От мешанины противоречивых эмоций я поморщилась – даже голова немного заболела. Черт его знает, как на все это реагировать – маме-то, конечно, хорошо, и это главное… Но как-то это все… по-шубински.
Нехорошо пахнет.
Так и не разобравшись в собственных чувствах, я напоила маму чаем, выпила вместе с ней рюмку ликера за победу, обсудила предстоящий совместный шоппинг, а после того, как дверь за ней закрылась, снова позвонила Мещерскому.
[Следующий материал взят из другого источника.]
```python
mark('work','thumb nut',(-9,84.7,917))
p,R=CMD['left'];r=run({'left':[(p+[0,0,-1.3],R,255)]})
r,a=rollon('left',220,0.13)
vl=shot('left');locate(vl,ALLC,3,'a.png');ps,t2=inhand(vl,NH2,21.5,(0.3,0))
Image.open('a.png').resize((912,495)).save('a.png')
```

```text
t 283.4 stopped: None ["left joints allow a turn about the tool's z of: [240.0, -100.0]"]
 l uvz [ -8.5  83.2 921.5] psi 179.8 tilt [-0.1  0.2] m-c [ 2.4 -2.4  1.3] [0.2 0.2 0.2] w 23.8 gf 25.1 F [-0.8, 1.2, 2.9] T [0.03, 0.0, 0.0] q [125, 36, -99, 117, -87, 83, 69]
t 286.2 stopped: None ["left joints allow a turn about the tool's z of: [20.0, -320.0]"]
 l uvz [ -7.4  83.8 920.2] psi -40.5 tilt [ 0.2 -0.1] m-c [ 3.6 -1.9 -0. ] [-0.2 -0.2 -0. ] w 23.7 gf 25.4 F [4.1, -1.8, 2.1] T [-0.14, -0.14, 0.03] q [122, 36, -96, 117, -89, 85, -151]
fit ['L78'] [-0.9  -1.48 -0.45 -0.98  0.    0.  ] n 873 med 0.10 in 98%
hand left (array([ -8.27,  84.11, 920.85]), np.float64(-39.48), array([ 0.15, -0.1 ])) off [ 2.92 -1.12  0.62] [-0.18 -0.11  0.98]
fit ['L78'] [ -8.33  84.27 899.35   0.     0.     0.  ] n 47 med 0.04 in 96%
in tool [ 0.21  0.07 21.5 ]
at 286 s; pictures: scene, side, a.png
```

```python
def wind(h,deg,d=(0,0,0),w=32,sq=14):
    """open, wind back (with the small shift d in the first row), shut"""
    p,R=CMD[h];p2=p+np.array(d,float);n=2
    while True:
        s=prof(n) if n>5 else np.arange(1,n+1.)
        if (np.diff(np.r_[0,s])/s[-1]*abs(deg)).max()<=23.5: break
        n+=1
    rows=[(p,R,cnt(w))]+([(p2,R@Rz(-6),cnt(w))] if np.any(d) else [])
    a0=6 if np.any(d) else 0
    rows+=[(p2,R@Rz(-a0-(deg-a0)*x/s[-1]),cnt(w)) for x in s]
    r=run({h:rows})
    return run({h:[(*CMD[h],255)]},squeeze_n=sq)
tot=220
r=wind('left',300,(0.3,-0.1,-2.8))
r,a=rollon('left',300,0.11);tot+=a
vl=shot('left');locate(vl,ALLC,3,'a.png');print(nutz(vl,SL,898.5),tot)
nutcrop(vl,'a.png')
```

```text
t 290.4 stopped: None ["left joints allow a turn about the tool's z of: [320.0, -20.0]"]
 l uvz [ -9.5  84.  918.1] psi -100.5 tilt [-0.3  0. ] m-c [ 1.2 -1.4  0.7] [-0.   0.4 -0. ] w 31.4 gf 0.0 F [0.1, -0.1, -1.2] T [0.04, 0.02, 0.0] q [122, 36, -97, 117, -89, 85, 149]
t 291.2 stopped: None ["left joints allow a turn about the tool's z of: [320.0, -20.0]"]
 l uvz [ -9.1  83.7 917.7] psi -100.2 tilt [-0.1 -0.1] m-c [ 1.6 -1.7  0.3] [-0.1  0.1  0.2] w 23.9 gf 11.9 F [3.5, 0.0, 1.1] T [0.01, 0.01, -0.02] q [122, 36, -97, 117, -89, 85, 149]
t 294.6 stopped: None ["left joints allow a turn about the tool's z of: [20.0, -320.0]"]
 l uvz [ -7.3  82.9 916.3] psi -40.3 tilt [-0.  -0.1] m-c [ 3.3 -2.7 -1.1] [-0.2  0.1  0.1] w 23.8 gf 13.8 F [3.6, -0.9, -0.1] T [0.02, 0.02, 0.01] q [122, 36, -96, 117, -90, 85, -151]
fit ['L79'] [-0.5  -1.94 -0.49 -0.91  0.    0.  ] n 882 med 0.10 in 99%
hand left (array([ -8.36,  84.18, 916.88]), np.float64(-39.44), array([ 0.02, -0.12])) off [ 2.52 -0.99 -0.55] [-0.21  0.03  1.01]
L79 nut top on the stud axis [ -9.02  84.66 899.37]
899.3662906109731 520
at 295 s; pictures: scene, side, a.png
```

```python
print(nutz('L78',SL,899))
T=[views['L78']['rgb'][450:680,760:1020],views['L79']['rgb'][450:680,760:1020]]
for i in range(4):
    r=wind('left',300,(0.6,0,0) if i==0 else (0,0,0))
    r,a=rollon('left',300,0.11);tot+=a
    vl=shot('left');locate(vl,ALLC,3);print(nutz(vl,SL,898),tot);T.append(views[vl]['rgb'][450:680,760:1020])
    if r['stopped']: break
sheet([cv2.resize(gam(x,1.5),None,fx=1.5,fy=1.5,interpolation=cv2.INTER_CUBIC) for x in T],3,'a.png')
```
– Спасибо тебе! Мама счастлива!
– Еще бы, – ухмыльнулся он. – Клиническая депрессия вещь серьезная. Ее лечить надо, а не заедать таблетками.
– Угу…
Что-то в моем тоне заставило его насторожиться.
– В чем дело, Соня? Почему мне кажется, что ты не очень рада моему вмешательству?
– Что ты! – испугалась я. – Я тебе безумно благодарна!
– Но?
Я замялась.
– Ну же, говори… – сердито подогнал меня он. – Чего тянуть кота за…
– Ты подкупил кого-то подтасовать лотерею? – выпалила я.
И зажмурилась.
Пару секунд Мещерский молчал, потом вдруг рассмеялся.